Milletin hafızası, muhakemesi azaldıkça iktidar sahipleri adeta alay ediyorlar. Yandaş olup da kadro peşinde koşanlar da zırvalıyor.
Bu iktidar döneminde okuduğunu anlamayan veya anlamakta güçlük çeken bir nesil yetişmeye başladı. Eleştiri yapamayan, biat kültürünü kabullenen insanımız her geçen gün çoğalıyor. Toplum mühendisleri de bunun farkında olmalı ki idarecilere bol keseden atıp tutturuyorlar.
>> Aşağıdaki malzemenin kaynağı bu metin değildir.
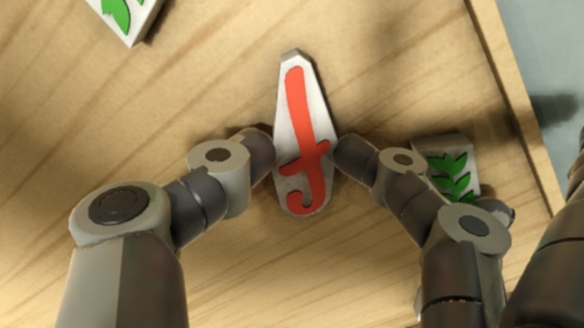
Türk lirasının değeri her geçen gün eriyor. Bunun tek sebebi vardır. Dışarıya sattığın, aldığının altında kalıyordur. Buna dış ticaret açığı diyorlar. Dış ticaret fazlası veren veya açığı olmayan ülkelerin paraları bizim paramız karşısında sürekli değer kazanıyor. Buna rağmen ihracatta rekorlardan bahseden hazine bakanları, ticaret bakanları bulunuyor. Bir yandan da muhalefetin sözüne kanmayın telkinlerinde bulunuyorlar. Hatta muhalif olan medya mensuplarını da toplantılarına almıyorlar.
Süt üreticisi süt fiyatlarından şikâyet ederken, sözleşmeli besicilik hikayesini dayayan Tarım ve Orman Bakanlığı idarecileri, bazı sektör temsilcilerini de yanlarına alarak sanki icat yapmışlar havasına giriyorlar. Süt üreticisi zarar ettiği için ineğini kesiyor. İnek olmayınca dananın düvenin olmayacağını herkes bilir. Danası düvesi olmayan sektörle sözleşmeli besicilik nasıl olur? Akıl karı değil ama cevabı basit. İthalat lobisi dışarıdan kasaplık canlı hayvan getirir onlarla sözleşmeli besicilik yapılır. Et sorununu çözer mi? Elbette hayır. Yandaşlar para kazanır, Türk çiftçisi kaybeder. Senelerdir et dahil birçok gıda ürününde oynanan oyun bu.
Tarım ve Orman Bakanı ziraat profesörü. Önümüzdeki yıl yapılacak seçimlerin çok kritik olduğunu, öbür dünyaya gideceğimizi ve sorguya çekileceğimizi açıklayıverdi. Yaptıklarını aklı selim bir şekilde gözden geçirse kimin hesap vereceğini, memlekette çiftçinin borçlarının neden 250 milyarı bulduğunu açıkça görür. Google arama motoruna icradan satılık tarla yazınca bile 1 milyon 720 bin sonuç çıkması icraatlarının bir sonucudur. Yine de kimler sorguya çekilecek bakalım?
Öncelikle Türk Çiftçisinin ürettiği buğday ve arpayı, ithal edenler, ithal ederlerken gümrük vergi ve fonlarını kaldıranlar, bu yetmiyormuş gibi un sanayiine ucuz fiyatla verenler, kendi üreticisini batıranlar hangi hesabı verecekler acaba? Helalleşme şansları da yok. Hangi üreticiden helallik alacaklar?
Memleketin et sorunu var diyerekten, kontrolsüz bir şekilde dünyanın dört bir tarafından dana, buzağı, koyun kuzu, hatta löp et ithal edip kendi üreticisini iflasa götürenler de öbür dünyaya gidecek ve hesap verecekler değil mi?
Memleket 15-20 kalem gıda ürünü ithal ederken, memleketi buğdayda bile dışa bağımlı hale getirenler hangi hesabı verecekler? Memleket gıdada dışa bağımlı hale geldi. 130 kalem gıda ürünü ithal ediliyor.
Hal böyle iken, bakanımızın öbür dünyadaki sorguyu hatırlatması, bize oy vermeyin, biz canınıza okuduk anlamına mı geliyor diye düşünmeden edemiyor insan.